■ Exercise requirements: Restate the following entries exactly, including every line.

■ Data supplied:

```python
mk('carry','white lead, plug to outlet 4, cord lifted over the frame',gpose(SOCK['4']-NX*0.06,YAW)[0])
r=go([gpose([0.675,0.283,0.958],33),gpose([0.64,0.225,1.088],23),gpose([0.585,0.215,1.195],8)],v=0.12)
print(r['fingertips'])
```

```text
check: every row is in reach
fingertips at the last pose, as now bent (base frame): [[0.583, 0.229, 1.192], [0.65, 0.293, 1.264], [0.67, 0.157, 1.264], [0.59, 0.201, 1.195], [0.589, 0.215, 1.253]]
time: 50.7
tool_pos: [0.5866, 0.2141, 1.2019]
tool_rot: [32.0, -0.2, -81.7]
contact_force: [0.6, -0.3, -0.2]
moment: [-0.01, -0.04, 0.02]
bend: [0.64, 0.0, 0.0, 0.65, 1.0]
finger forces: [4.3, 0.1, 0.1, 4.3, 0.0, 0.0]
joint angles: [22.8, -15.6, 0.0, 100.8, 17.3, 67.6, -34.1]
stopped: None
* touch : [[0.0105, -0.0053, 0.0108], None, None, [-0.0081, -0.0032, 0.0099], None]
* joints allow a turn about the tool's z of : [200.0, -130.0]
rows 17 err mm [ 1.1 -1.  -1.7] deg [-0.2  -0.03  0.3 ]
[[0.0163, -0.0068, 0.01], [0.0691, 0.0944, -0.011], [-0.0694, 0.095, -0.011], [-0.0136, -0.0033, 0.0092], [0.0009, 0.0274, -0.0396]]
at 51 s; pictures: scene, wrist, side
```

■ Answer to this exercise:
```python
mk('carry','white lead, plug to outlet 4, cord lifted over the frame',gpose(SOCK['4']-NX*0.06,YAW)[0])
r=go([gpose([0.675,0.283,0.958],33),gpose([0.64,0.225,1.088],23),gpose([0.585,0.215,1.195],8)],v=0.12)
print(r['fingertips'])
```

```text
check: every row is in reach
fingertips at the last pose, as now bent (base frame): [[0.583, 0.229, 1.192], [0.65, 0.293, 1.264], [0.67, 0.157, 1.264], [0.59, 0.201, 1.195], [0.589, 0.215, 1.253]]
time: 50.7
tool_pos: [0.5866, 0.2141, 1.2019]
tool_rot: [32.0, -0.2, -81.7]
contact_force: [0.6, -0.3, -0.2]
moment: [-0.01, -0.04, 0.02]
bend: [0.64, 0.0, 0.0, 0.65, 1.0]
finger forces: [4.3, 0.1, 0.1, 4.3, 0.0, 0.0]
joint angles: [22.8, -15.6, 0.0, 100.8, 17.3, 67.6, -34.1]
stopped: None
* touch : [[0.0105, -0.0053, 0.0108], None, None, [-0.0081, -0.0032, 0.0099], None]
* joints allow a turn about the tool's z of : [200.0, -130.0]
rows 17 err mm [ 1.1 -1.  -1.7] deg [-0.2  -0.03  0.3 ]
[[0.0163, -0.0068, 0.01], [0.0691, 0.0944, -0.011], [-0.0694, 0.095, -0.011], [-0.0136, -0.0033, 0.0092], [0.0009, 0.0274, -0.0396]]
at 51 s; pictures: scene, wrist, side
```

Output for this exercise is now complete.